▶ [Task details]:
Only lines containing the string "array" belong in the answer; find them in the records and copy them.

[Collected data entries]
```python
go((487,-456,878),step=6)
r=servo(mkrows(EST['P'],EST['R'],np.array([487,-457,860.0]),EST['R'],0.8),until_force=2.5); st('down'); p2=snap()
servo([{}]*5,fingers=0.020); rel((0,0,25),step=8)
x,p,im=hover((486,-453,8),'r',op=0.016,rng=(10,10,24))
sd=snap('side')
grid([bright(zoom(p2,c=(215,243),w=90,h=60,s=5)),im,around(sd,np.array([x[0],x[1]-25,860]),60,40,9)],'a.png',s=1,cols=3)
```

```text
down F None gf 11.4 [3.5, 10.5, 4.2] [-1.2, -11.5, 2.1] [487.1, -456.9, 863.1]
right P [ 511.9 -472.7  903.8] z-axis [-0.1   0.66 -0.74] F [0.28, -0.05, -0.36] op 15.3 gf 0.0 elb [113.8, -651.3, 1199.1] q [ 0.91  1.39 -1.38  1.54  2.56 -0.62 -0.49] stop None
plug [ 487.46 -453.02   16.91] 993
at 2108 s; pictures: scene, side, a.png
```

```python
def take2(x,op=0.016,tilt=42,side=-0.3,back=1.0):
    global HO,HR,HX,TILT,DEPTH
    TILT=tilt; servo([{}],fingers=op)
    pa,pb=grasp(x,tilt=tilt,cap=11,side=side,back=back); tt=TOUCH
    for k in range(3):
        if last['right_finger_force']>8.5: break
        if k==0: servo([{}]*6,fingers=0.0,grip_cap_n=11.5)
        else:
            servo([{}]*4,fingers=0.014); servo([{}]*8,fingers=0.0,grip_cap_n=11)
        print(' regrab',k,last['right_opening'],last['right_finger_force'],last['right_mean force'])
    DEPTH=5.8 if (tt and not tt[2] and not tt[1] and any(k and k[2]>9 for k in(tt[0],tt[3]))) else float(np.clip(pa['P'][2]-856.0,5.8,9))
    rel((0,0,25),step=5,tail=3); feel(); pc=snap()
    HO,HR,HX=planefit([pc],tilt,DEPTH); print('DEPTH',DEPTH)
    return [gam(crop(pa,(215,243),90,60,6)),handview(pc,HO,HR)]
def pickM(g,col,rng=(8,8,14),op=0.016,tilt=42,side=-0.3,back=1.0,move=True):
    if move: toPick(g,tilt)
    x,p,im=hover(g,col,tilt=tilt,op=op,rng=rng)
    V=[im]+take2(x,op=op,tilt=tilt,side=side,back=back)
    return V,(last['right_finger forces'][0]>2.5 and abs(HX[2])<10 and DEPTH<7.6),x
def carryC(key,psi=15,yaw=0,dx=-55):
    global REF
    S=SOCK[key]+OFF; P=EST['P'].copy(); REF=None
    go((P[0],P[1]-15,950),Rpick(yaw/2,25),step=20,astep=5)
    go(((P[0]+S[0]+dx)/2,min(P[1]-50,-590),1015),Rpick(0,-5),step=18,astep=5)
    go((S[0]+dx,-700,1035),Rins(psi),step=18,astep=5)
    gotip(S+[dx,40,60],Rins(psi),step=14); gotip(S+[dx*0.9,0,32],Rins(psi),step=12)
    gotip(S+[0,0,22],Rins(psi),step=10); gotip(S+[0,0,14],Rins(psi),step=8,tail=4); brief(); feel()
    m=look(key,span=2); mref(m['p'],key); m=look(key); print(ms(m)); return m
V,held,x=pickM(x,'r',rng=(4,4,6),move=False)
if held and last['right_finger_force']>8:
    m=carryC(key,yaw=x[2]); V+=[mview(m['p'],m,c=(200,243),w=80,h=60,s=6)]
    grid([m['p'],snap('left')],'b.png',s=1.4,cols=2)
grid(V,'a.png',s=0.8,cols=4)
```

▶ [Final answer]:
r=servo(mkrows(EST['P'],EST['R'],np.array([487,-457,860.0]),EST['R'],0.8),until_force=2.5); st('down'); p2=snap()
grid([bright(zoom(p2,c=(215,243),w=90,h=60,s=5)),im,around(sd,np.array([x[0],x[1]-25,860]),60,40,9)],'a.png',s=1,cols=3)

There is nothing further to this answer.